Wie die Midterms und Social Media zusammenhängen:
- Social-Media-Unternehmen rufen selbst zum Wählen auf.
- Auf Social Media wird massiv für Kandidaten und politische Ideen geworben – häufig auch mit gezielter Desinformation. Die Unternehmen versprechen, die Integrität der Wahlen zu sichern.
- Social-Media-Unternehmen verdienen prächtig am Online-Wahlkampf.

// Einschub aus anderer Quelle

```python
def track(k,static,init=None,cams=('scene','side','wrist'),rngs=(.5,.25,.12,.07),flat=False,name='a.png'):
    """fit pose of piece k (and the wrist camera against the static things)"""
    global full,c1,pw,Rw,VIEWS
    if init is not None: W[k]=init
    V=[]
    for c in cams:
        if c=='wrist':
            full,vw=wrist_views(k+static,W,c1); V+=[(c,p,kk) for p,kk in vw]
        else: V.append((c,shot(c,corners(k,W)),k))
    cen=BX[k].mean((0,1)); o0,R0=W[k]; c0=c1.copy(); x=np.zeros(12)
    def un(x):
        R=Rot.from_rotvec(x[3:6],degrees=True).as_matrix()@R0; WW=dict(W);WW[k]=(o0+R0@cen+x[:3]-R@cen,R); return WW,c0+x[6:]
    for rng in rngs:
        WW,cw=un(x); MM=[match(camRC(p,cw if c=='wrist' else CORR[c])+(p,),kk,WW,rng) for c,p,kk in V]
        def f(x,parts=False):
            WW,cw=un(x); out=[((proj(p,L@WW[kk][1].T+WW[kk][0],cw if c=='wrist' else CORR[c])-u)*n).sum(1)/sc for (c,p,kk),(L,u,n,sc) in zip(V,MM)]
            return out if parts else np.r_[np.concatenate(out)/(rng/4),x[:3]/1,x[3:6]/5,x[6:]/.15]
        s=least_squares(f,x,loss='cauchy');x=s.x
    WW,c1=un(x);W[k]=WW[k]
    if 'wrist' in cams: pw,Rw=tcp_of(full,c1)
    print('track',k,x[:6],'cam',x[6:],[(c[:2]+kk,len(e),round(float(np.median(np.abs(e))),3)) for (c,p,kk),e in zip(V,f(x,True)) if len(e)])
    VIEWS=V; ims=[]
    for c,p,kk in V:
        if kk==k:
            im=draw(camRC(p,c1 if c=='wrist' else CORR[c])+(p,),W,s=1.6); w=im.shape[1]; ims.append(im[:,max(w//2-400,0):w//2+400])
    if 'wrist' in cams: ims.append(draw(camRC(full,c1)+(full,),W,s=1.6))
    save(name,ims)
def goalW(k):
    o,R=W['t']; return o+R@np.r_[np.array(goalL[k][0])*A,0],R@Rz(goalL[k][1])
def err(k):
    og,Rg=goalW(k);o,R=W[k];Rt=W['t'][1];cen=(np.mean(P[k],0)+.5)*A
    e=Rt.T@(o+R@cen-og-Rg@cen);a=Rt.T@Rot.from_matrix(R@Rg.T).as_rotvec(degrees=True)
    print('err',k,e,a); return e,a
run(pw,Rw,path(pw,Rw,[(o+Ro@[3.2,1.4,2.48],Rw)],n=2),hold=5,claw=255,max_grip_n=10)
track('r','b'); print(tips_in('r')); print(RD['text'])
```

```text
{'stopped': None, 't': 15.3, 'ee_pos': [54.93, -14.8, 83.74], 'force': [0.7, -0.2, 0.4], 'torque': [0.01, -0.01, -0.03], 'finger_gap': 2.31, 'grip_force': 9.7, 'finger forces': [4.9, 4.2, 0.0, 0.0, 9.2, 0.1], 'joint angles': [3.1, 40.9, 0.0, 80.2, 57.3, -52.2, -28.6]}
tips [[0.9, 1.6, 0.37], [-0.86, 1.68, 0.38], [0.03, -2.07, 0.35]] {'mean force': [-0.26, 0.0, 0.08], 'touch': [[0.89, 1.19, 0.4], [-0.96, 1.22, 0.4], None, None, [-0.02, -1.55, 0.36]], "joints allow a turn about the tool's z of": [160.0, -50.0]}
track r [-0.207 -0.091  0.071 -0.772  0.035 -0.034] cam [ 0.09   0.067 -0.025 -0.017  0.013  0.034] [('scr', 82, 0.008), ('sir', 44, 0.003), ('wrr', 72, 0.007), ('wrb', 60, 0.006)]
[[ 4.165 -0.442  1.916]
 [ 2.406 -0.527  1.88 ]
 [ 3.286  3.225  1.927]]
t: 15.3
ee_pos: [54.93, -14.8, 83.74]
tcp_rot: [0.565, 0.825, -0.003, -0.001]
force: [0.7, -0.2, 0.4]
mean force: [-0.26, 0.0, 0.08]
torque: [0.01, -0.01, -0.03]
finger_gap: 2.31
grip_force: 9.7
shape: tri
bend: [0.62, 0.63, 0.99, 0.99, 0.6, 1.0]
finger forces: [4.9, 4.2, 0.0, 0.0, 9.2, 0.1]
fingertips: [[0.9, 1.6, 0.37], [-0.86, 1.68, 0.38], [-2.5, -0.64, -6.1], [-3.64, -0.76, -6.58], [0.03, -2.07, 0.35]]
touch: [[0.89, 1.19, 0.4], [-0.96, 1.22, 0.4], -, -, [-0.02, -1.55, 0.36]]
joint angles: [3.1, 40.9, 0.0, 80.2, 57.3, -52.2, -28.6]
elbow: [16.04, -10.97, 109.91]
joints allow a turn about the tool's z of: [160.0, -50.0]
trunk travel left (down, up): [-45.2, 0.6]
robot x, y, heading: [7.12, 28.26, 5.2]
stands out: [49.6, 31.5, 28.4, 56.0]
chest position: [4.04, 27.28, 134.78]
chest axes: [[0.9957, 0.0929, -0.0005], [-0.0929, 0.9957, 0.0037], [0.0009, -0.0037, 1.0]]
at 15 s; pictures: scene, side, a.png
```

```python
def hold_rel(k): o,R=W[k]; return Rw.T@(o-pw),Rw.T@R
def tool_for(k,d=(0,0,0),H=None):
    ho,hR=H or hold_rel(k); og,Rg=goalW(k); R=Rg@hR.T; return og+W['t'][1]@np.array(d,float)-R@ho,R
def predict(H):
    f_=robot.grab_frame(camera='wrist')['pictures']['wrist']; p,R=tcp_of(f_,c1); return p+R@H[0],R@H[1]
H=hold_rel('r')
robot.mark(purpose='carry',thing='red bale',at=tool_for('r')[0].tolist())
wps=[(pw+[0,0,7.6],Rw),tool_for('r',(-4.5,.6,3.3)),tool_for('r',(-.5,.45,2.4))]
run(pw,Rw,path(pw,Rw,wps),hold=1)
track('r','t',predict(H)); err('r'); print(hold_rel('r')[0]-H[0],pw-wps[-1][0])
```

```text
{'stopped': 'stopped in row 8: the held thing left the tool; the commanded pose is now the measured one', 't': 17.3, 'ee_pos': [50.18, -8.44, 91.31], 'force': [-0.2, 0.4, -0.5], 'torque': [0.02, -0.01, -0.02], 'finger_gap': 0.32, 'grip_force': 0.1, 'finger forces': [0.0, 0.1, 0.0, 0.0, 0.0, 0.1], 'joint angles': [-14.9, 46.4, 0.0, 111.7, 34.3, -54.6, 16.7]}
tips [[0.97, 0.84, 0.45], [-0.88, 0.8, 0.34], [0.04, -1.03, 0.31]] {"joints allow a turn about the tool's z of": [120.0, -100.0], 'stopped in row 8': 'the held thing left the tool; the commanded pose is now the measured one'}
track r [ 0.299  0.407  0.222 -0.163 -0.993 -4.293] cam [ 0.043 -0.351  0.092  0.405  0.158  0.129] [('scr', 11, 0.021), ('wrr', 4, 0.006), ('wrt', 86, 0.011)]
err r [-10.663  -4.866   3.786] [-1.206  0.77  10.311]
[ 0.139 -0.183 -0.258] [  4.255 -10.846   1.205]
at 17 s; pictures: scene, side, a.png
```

Warum ist das interessant?
- Erstens zeigen Studien, dass Social-Media-Unternehmen enormen Einfluss auf das Wahlverhalten ausüben können. So konnte Facebook in einem vorher nicht angekündigten Experiment im Rahmen der Midterms 2010 zeigen, dass durch das Einblenden eines „I Voted“-Hinweises bei Freunden mehr Leute zum Wählen animiert werden konnten. (Vox) Das mag grundsätzlich erfreulich sein, keine Frage. Allerdings kann niemand außer der Social-Media-Plattformbetreiber wirklich wissen, welche Bevölkerungs- / Nutzergruppen dieser Hinweis ausgespielt wird. Das Potential der politischen Einflussnahme ist gigantisch. Snapchat etwa rühmt sich bereits ganz unverblümt damit, 400.000 Wähler mobilisiert zu haben (New York Times). Fragt sich nur, welche?
- Zweitens haben etwa Twitter und Facebook im Nachgang zur US-Wahl 2016 an verschiedenen Stellen versprochen, alles dafür zu tun, dass künftig keine Desinformationskampagnen auf den eigenen Plattformen mehr ausgeführt werden könnten – die US-Midterms sind der Lackmustest dafür. Wenn man sich anschaut, was in Facebook-Gruppen passiert, scheint Facebook klar versagt zu haben. (Medium / d1gi)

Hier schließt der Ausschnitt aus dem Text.